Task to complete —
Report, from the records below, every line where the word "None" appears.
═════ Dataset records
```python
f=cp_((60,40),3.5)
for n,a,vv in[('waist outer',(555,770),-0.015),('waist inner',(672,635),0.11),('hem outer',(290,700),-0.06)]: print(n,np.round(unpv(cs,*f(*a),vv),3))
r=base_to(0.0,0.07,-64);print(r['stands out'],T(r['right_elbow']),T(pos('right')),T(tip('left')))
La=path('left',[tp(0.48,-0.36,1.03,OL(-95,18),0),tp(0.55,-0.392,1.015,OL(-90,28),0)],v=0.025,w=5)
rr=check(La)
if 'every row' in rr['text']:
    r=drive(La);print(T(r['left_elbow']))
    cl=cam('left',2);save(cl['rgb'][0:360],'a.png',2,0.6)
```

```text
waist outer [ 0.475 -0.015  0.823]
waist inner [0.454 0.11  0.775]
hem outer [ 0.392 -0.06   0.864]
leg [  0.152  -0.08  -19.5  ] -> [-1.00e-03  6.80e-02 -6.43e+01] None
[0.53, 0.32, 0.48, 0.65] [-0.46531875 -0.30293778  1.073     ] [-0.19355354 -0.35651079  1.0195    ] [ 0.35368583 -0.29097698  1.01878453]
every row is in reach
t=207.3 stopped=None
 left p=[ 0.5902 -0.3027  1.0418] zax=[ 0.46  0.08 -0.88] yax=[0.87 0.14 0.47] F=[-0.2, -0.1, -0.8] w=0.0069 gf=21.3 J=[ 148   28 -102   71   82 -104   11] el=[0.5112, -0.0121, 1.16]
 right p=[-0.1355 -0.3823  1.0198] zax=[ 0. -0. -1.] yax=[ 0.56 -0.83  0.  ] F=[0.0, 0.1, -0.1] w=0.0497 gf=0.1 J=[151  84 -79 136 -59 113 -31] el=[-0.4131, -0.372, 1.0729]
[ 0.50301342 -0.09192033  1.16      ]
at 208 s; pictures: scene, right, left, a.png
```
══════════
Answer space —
leg [  0.152  -0.08  -19.5  ] -> [-1.00e-03  6.80e-02 -6.43e+01] None
t=207.3 stopped=None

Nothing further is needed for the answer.